= Talisman (1864) =

The Talisman was an American merchant ship and blockade runner during the American Civil War. It sank in 1864; one of its crew was Clifford Lanier, brother of the poet Sidney Lanier, who was on the Lucy. The Talisman was part of a flotilla of blockade runners gathered in November 1864 near Cape Fear, but on December 19 ran onto the wreck of the CSS Raleigh, and had to return to Wilmington for repairs. It left Wilmington on December 26, and broke up during heavy seas on December 29 (David Jones says the ship left Wilmington on December 24). The crew, including Lanier, were saved by a Federal schooner.

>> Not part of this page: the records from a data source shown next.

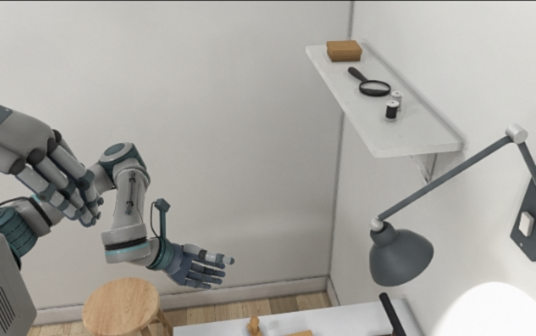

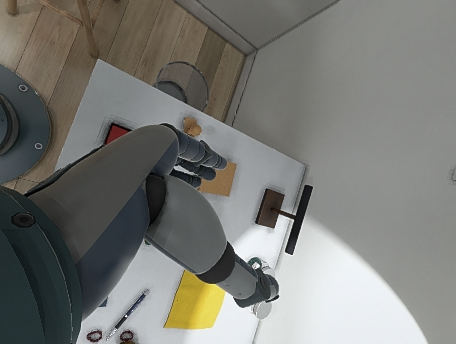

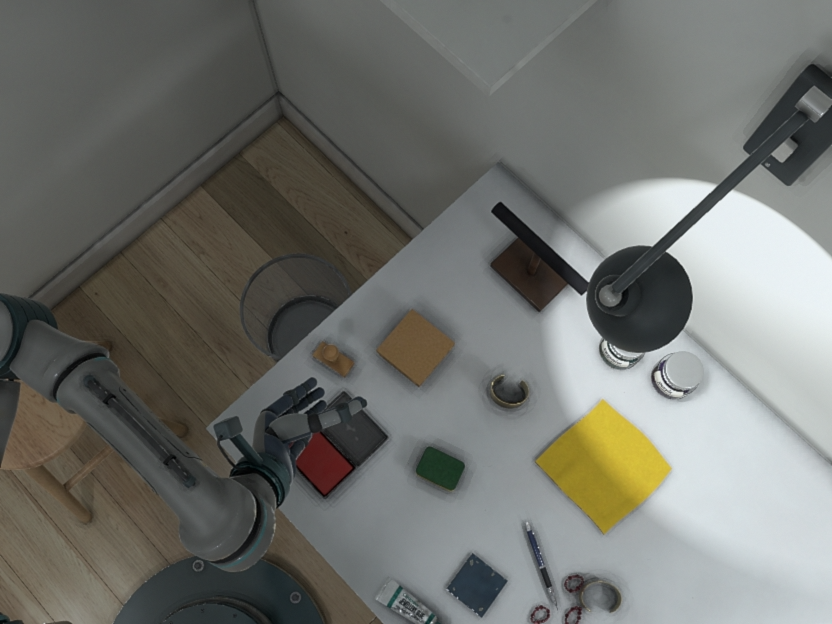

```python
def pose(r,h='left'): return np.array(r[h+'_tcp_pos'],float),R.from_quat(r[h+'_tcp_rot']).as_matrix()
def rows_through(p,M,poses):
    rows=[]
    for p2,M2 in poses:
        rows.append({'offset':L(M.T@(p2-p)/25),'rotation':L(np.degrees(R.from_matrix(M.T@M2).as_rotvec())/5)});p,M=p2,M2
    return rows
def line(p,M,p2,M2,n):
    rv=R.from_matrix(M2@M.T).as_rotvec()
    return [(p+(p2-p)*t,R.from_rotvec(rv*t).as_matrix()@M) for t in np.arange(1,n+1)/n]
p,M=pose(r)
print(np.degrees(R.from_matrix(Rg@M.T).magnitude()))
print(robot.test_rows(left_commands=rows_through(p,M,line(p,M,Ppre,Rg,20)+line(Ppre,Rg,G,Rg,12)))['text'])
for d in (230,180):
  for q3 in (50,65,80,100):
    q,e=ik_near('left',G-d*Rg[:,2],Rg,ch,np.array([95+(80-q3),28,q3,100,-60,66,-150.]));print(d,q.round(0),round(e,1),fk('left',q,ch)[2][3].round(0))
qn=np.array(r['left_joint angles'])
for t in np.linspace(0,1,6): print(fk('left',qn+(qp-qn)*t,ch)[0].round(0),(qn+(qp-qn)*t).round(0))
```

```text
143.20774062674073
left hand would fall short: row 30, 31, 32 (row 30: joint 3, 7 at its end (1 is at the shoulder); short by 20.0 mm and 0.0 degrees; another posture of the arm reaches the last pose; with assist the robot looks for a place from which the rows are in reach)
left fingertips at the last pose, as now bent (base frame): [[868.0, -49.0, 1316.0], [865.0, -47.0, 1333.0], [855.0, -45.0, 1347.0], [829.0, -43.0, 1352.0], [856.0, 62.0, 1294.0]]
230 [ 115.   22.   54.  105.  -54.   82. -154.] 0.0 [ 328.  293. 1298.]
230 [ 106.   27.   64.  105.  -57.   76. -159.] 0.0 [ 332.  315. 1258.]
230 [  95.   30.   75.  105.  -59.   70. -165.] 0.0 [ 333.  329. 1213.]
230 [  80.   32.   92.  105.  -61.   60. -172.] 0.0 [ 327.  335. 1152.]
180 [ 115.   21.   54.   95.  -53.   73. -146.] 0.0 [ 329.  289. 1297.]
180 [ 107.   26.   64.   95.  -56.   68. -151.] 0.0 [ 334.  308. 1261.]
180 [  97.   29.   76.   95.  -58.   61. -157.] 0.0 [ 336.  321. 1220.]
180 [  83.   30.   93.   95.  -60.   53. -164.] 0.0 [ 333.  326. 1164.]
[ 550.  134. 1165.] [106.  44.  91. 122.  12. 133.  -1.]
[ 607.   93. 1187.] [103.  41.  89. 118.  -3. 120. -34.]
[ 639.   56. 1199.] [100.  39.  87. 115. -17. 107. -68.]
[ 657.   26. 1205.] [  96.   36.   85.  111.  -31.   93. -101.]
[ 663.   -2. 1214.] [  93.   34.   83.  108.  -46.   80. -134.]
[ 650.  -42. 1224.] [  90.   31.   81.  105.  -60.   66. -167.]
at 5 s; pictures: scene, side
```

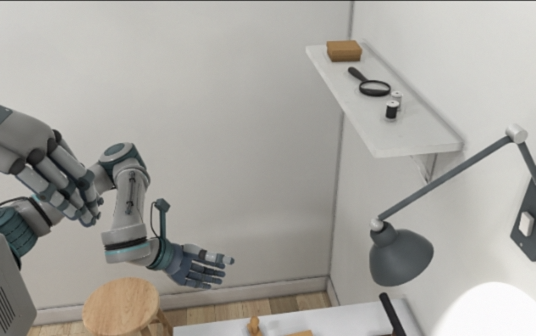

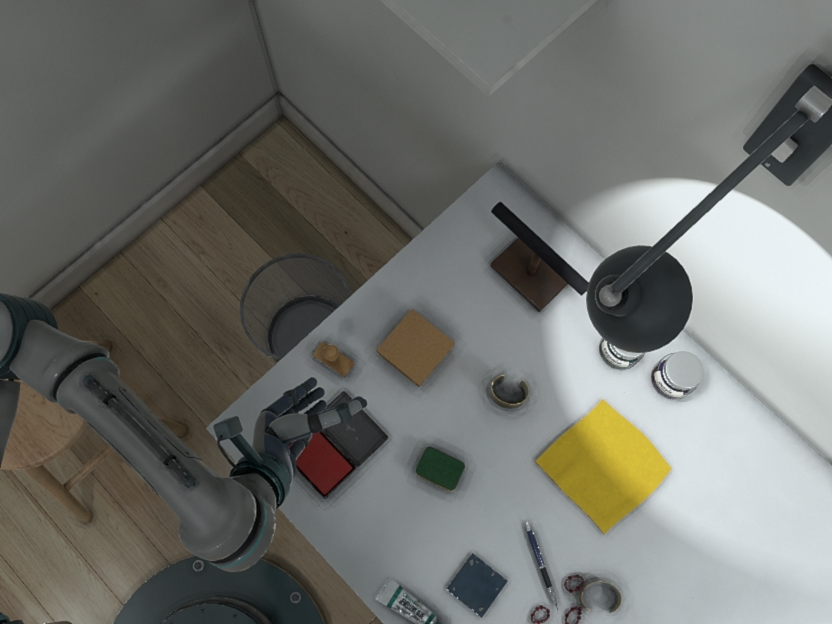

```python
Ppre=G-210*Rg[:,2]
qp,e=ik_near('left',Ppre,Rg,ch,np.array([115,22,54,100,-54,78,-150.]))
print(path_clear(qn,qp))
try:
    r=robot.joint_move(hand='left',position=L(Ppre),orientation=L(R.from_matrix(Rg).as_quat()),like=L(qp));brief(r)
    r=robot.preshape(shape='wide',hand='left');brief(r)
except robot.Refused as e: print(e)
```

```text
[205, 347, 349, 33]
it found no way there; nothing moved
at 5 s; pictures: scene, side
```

According to data compiled by Civil War scholar Stephen R. Wise, the Talisman was a sidewheel steamer with an iron hull built by John Scott and Sons, in Greenock, Scotland, and owned/operated by William Boyle, of the Albion Trading Company. It measured 201.3 by 21.15 by 9.5, with 266 gt, 173 rt, 359 bt. It is reported as arriving in North Carolina ports on Oct. 1, Nov. 6, Dec. 8, 1864 (in all cases from Bermuda). It is reported as having left North Carolina ports on Oct. 19 and Nov. 19 1864, for Bermuda; it left on Dec. 18 and returned, and then on Dec. 26 and foundered. Operating in the Atlantic, it made a total of six attempts to break the blockade, succeeding five times.